Once they hit the borough of Brooklyn, the party started. "We were the most fun they've had," noted Peeke about the New Yorkers who celebrated life as a city for the first time after Sept. 11. "People were everywhere, hanging out of windows cheering us on," laughed Peeke.
"I'm so thankful to my patient who was a holocaust survivor for encouraging us," said Peeke. "We were a part of a huge mass of humanity, finding whatever joy we could and sharing it with everyone," she said.
The police were everywhere, on top of buildings, noted Peeke.

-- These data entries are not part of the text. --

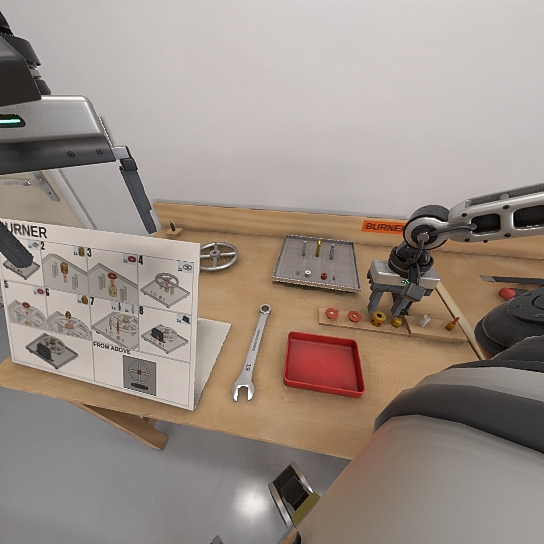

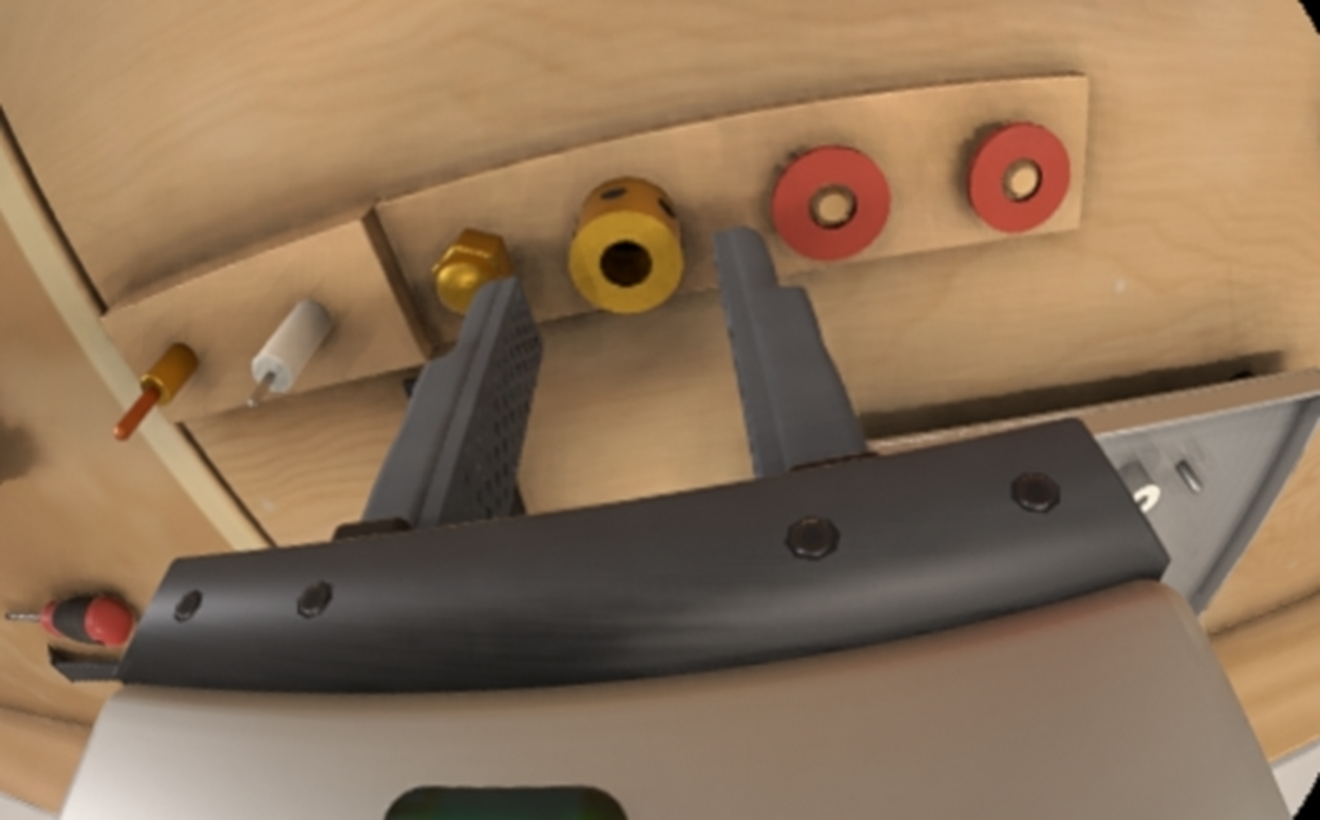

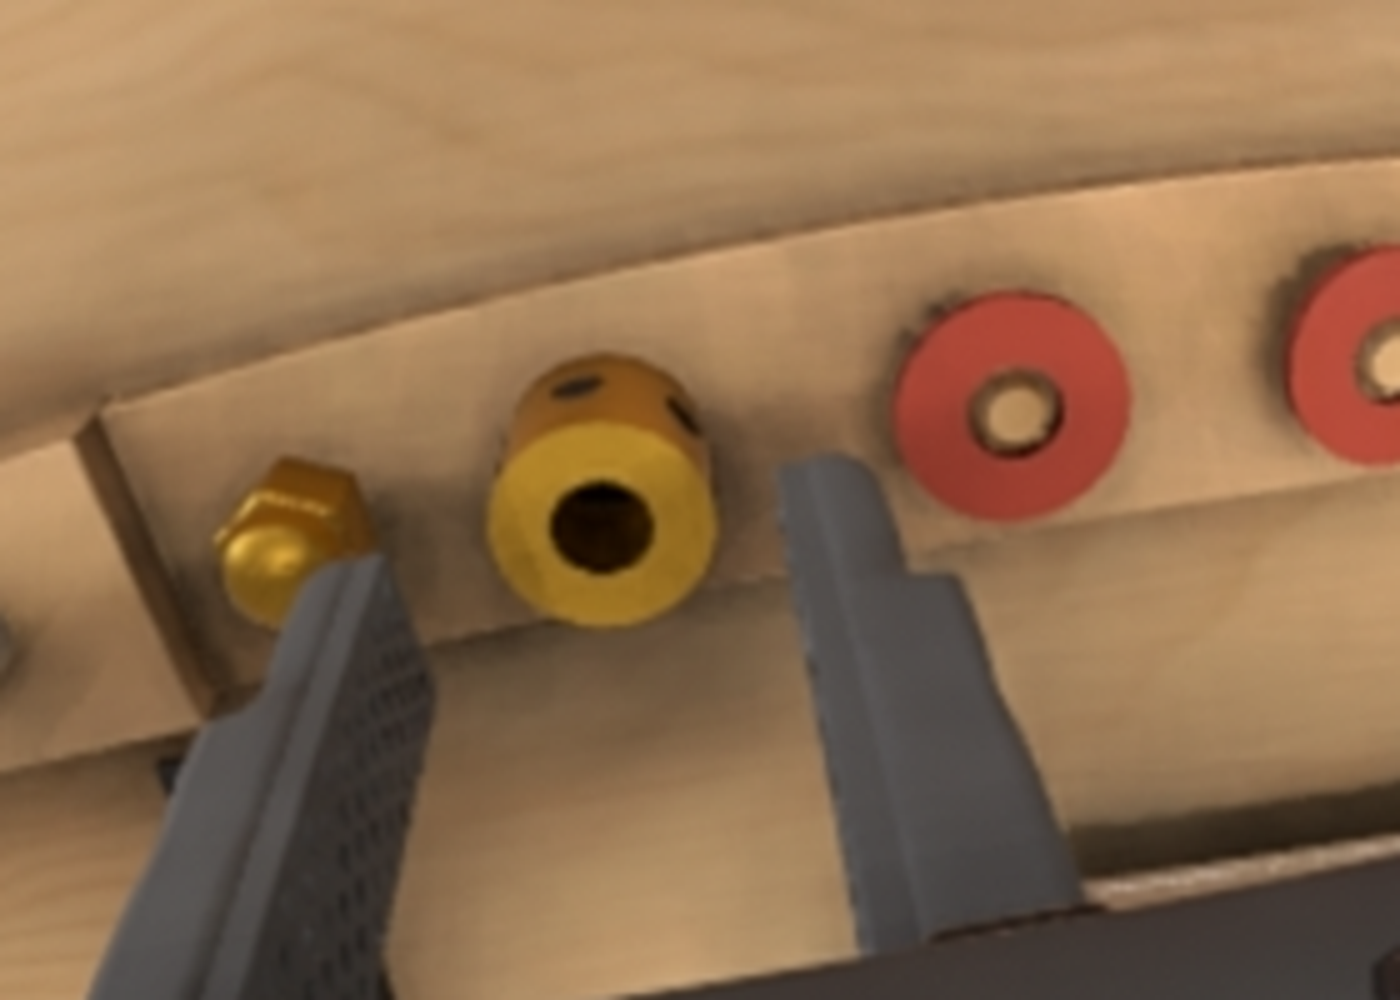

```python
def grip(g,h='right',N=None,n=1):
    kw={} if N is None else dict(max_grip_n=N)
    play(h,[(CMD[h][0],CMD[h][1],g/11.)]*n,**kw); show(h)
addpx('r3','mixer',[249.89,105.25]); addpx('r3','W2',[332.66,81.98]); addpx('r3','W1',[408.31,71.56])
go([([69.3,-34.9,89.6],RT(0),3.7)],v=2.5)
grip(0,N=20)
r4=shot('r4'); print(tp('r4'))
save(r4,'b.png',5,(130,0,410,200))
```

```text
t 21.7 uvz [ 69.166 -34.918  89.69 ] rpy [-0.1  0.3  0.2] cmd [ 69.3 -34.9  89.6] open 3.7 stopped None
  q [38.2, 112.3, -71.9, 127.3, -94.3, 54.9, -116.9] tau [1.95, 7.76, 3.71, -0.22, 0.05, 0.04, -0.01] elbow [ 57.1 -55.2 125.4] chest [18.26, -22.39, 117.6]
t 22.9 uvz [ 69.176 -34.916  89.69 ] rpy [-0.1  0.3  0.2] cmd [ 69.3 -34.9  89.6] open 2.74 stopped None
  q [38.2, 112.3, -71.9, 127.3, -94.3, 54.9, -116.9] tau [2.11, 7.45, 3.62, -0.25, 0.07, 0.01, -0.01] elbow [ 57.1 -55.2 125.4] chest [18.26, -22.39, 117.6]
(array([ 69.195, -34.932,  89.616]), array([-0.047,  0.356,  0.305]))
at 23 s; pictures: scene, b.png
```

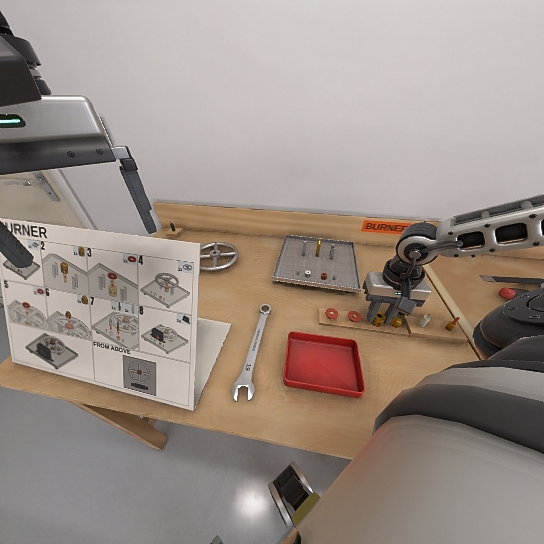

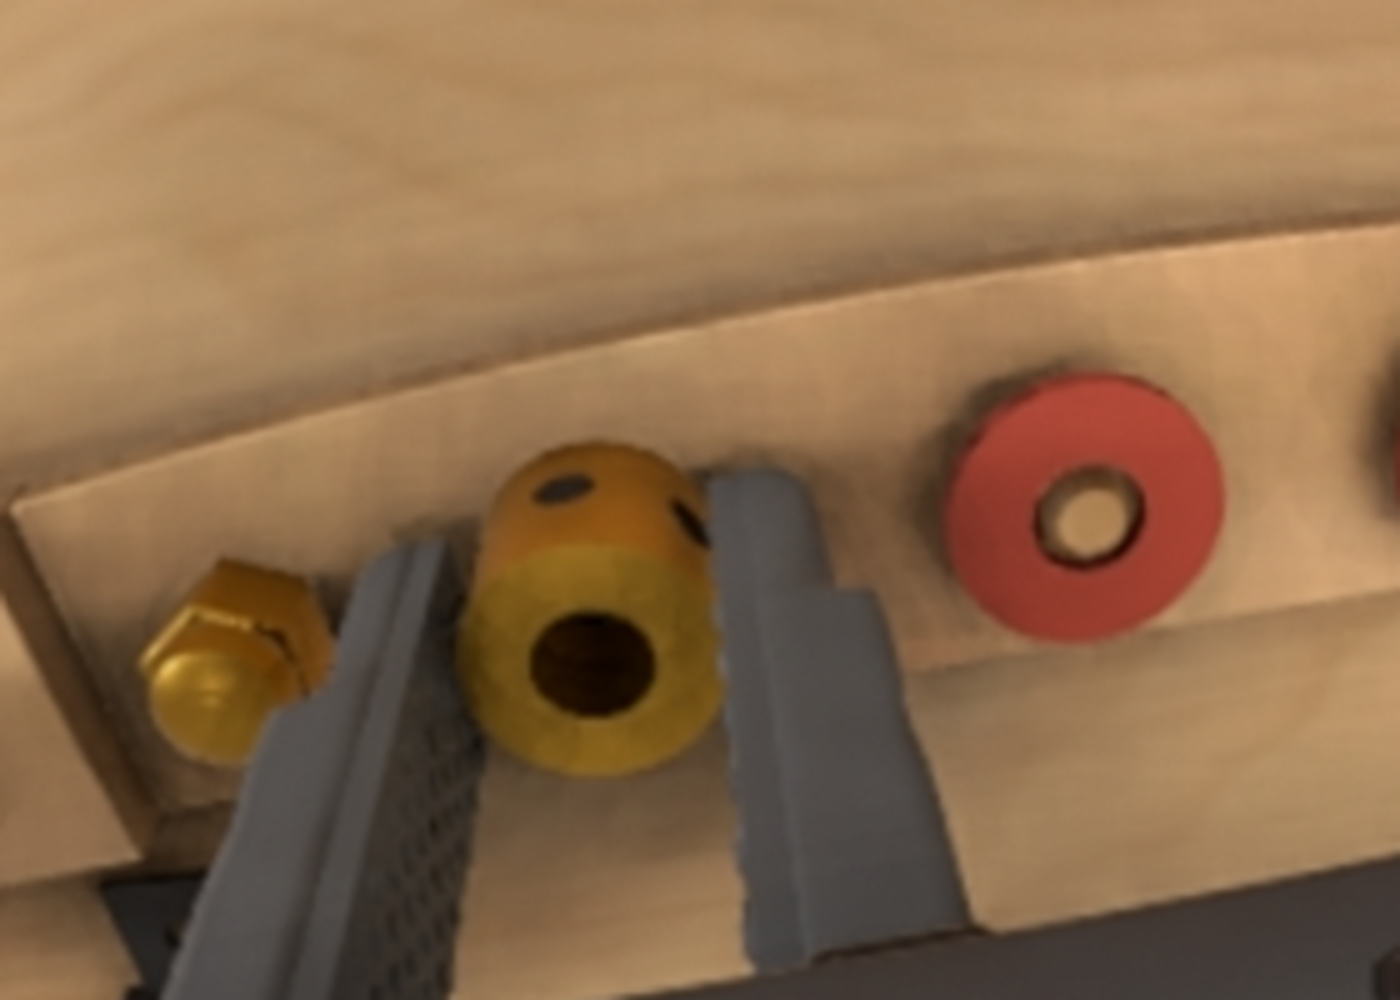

Firemen blocked streets with their fire trucks, and sat on ladders way up in the sky, waving the racers on. Peeke observed that whenever a runner ran with the red, white, and blue, there would be a roar from the crowd. Policemen and firemen would high-five each other.
"At Mile 16, crossing the Queensboro bridge into Manhattan, running down First Avenue, I felt like Rocky," said Peeke. "As we passed Sloan-Kettering, patients, doctors, administrators were all yelling for Fred's Team. It was a very emotional moment."
Throughout the race, Peeke kept a quote from Henry Ford in her mind: "Obstacles are those frightful things that appear when one loses focus of one's goal." It helped her stay fixed to the finish line, no matter what the pain.
Marathon a Metaphor
The race ended in Central Park. Teammates kept in touch with cell phones, and announced, "I made it!" after each crossed the finish line. Their careful training paid off — all Peeke Performers finished without injury. Conley clocked in at 4:19, Peeke at 6:13, and Lawson at 7:39.
"A marathon is a metaphor for life," said Peeke, which she often points out to her patients and uses as a motto. "This [problem] sounds like that hill on the 20th mile, look past that to the goal," she explained.
"I just believe patients need mentoring," she said. "You have to live fully and breathe, and show patients they can do that, too."
"I've been able to make some incredible changes in my patients' lives," Peeke concluded. She invites others to become Peeke Performers.